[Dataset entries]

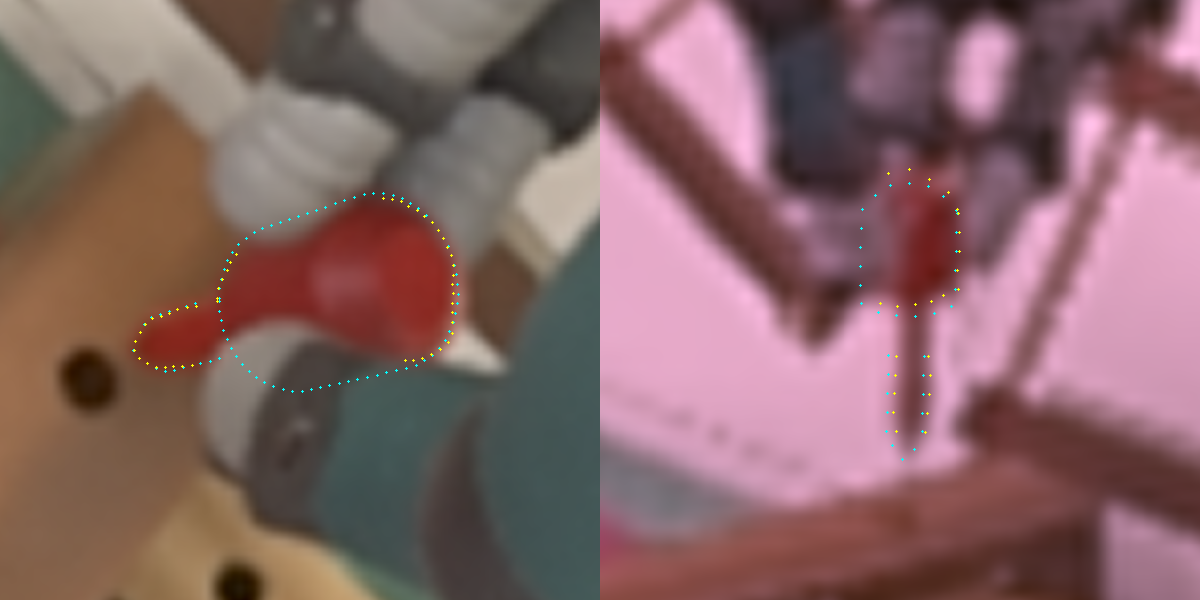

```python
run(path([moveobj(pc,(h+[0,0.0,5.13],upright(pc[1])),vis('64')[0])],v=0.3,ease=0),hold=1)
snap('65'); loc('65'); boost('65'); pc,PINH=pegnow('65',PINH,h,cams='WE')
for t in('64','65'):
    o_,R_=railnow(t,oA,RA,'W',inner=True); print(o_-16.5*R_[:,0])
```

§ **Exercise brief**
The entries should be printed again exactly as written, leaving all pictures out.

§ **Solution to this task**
```python
run(path([moveobj(pc,(h+[0,0.0,5.13],upright(pc[1])),vis('64')[0])],v=0.3,ease=0),hold=1)
snap('65'); loc('65'); boost('65'); pc,PINH=pegnow('65',PINH,h,cams='WE')
for t in('64','65'):
    o_,R_=railnow(t,oA,RA,'W',inner=True); print(o_-16.5*R_[:,0])
```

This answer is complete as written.